From childhood on he drew and painted whenever possible. He was the oldest child of Hugo and Frieda Fehl and the brother of Arnold Fehl. He was the cousin of the renowned ballet photographer Fred Fehl. His older cousin, Paul Eisler, attended Gymnasium, and Fehl determined that he also wanted this classical higher education for gifted students.

He was accepted and attended Bundes Real Gymnasium and continued to attend school after the Anschluß. After Matura, (graduation), he emigrated to England . He worked for a time in Birmingham as an apprentice commercial artist with the firm Stagg Displays before immigrating to the United States of America in 1940, becoming a citizen in 1943.

Early work

From 1941 through 1942 he attended the School of the Art Institute of Chicago in Fine Arts, Painting. In 1943 he enrolled in the US Army. From 1945 to 1946 he worked as instructor to the Office of the Provost Marshal General's re-educational program for German Prisoners of War at Camp Butner, North Carolina. In 1945 he married Raina Fehl daughter of the writer Erich Fritz Schweinburg, also born in Vienna. After his discharge from the Army, he and Raina were given appointments as interrogators at the Nuremberg War Crimes Tribunal (1946–1947).

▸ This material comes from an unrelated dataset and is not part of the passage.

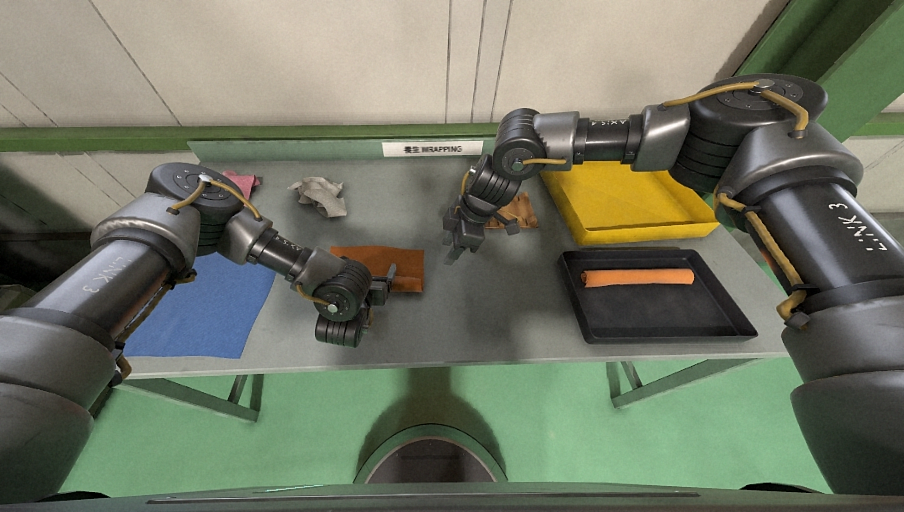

Through his work at the trials, he became well acquainted with a number of war criminals who had exercised direct influence on German art as well as others who committed crimes against humanity. He gives detailed descriptions of his work at the trials in the portion of his memoirs entitled "The Ghosts of Nuremberg", The Atlantic Monthly, vol. 229, no. 3, March 1972, 70–80.

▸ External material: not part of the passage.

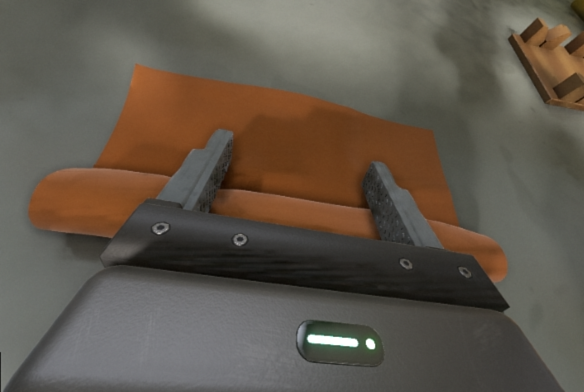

He returned to Stanford University, taking a B.A. in Romance Languages, French, and an M.A. in History of Art. His Master's Thesis, "A Stylistic Analysis of Some Propaganda Posters of World War II", 1948, showed the existence, and defined the formal manifestations of the international "Blut und Boden" style which governed the propaganda art of countries confronting each other in World War II. In 1948 he moved back to Chicago, where he continued his studies at the University of Chicago in painting and graphic arts as well as history of art. At the University of Chicago, he was friends with the now renowned philosopher, Seth Benardete and the comedians Severn Darden, Elaine May and Mike Nichols. In 1963 he obtained his Ph.D. from the Committee on Social Thought of the University of Chicago (his thesis was partly published in 1972 as "The Classical Monument", see bibliography).

Teaching

"His legacy resides in a long and distinguished list of art historical publications, in thousands of witty and melancholy drawings, in the microfiches of the Fondo Cicognara, and in the enjoyment of art he inspired in his students and friends. He also entrusted to us an indelible testimony of the inhumanity of Nazi Europe. In person, he was distinguished by a quick, nervous, ironic intelligence, an engaging warmth, a sense of humor. He spoke English with a vast vocabulary and the accent of his native Vienna, absorbing ideas and parsing them with broad learning and brilliant asides. As an artist he thought in images and metaphors that enlivened his conversation and sharpened his memory. He wrote as he spoke, with wit and passion. He was never dull."

Marilyn Perry[1]

He and his work are discussed in the comic-philosophical novel Harmony Junction by Goddard Graves (2009, privately published).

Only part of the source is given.